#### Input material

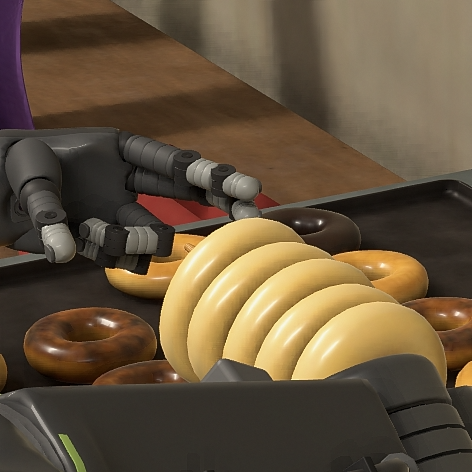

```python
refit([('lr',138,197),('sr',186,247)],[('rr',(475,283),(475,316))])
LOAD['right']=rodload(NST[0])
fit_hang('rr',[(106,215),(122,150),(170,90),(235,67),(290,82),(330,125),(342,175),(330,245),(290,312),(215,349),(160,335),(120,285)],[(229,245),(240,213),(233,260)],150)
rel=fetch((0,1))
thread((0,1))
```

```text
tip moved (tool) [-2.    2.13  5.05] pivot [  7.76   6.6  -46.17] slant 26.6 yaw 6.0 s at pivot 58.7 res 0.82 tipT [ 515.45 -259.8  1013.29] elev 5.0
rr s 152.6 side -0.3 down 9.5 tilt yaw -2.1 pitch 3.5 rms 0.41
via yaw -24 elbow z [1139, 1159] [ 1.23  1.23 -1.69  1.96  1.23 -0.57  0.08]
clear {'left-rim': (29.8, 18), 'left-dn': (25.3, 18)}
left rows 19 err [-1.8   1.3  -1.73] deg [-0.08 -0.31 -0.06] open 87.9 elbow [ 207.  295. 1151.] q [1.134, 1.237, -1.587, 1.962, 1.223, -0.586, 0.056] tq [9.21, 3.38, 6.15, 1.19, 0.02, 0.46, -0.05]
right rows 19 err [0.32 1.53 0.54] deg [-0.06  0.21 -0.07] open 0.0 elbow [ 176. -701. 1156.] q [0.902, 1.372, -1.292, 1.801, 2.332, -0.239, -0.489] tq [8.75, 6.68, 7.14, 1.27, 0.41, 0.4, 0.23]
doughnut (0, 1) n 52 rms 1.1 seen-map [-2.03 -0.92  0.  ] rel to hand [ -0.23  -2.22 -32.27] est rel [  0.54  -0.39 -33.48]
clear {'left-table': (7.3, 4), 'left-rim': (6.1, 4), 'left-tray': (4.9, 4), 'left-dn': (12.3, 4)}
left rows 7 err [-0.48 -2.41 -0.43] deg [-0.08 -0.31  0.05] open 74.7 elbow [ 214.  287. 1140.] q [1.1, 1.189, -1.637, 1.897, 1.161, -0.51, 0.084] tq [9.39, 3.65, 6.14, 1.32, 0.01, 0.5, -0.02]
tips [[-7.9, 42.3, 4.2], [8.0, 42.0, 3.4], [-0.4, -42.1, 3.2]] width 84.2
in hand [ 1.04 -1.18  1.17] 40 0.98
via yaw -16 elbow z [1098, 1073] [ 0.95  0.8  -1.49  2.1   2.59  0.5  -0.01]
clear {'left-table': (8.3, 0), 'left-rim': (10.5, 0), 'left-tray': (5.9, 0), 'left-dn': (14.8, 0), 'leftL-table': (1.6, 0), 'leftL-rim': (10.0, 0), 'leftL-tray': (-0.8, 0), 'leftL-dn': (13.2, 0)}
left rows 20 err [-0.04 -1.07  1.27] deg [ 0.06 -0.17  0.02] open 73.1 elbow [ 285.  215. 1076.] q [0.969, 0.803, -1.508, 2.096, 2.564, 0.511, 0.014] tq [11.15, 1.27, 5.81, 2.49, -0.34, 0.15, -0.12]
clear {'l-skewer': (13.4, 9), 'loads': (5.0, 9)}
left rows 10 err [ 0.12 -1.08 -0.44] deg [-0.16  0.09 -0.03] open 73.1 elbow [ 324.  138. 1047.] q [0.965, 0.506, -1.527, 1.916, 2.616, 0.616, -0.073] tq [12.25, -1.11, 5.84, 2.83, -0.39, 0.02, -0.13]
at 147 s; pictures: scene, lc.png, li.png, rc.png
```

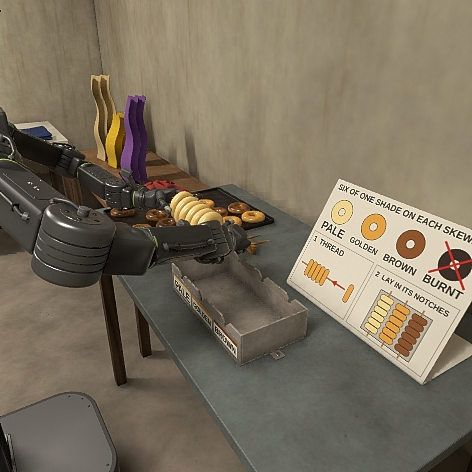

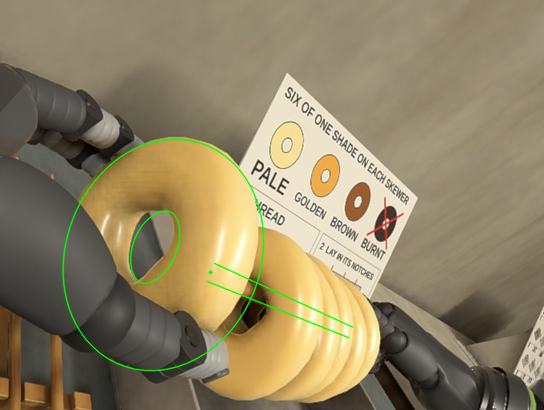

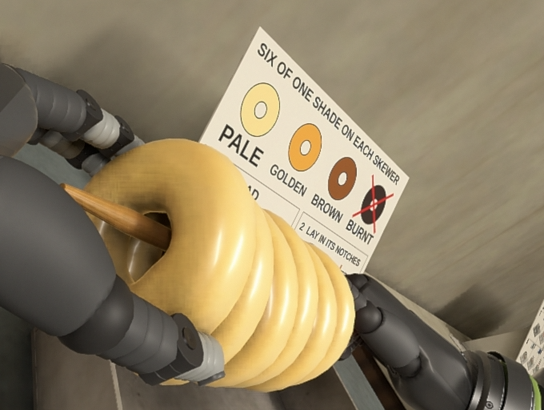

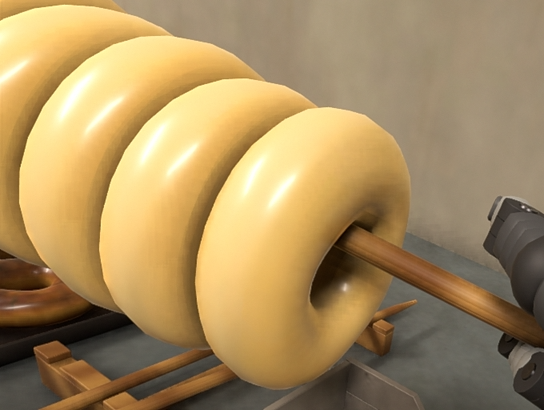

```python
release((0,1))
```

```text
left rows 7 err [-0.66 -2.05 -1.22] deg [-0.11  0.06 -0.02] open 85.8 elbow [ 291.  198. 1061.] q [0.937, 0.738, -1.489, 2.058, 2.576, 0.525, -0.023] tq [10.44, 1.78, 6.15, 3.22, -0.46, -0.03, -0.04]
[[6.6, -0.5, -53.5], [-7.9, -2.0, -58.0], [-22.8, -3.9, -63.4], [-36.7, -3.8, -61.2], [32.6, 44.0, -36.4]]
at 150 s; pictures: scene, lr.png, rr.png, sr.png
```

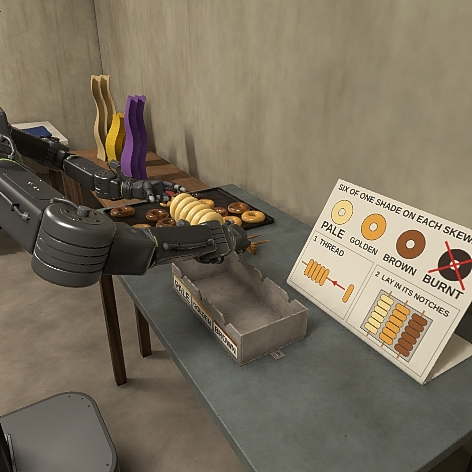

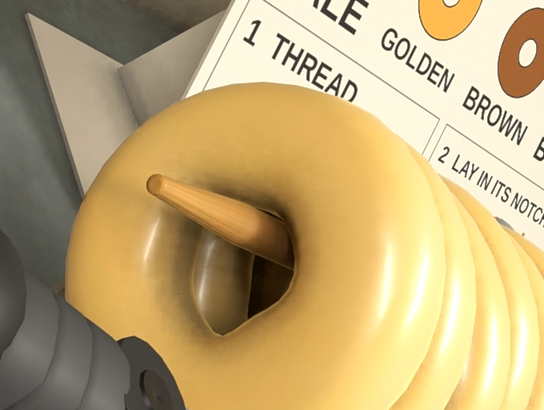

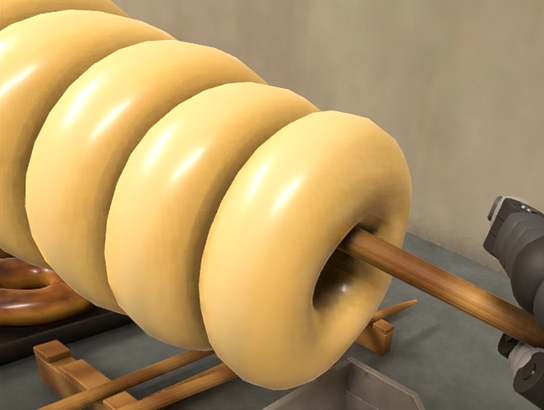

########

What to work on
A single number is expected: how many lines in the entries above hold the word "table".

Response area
2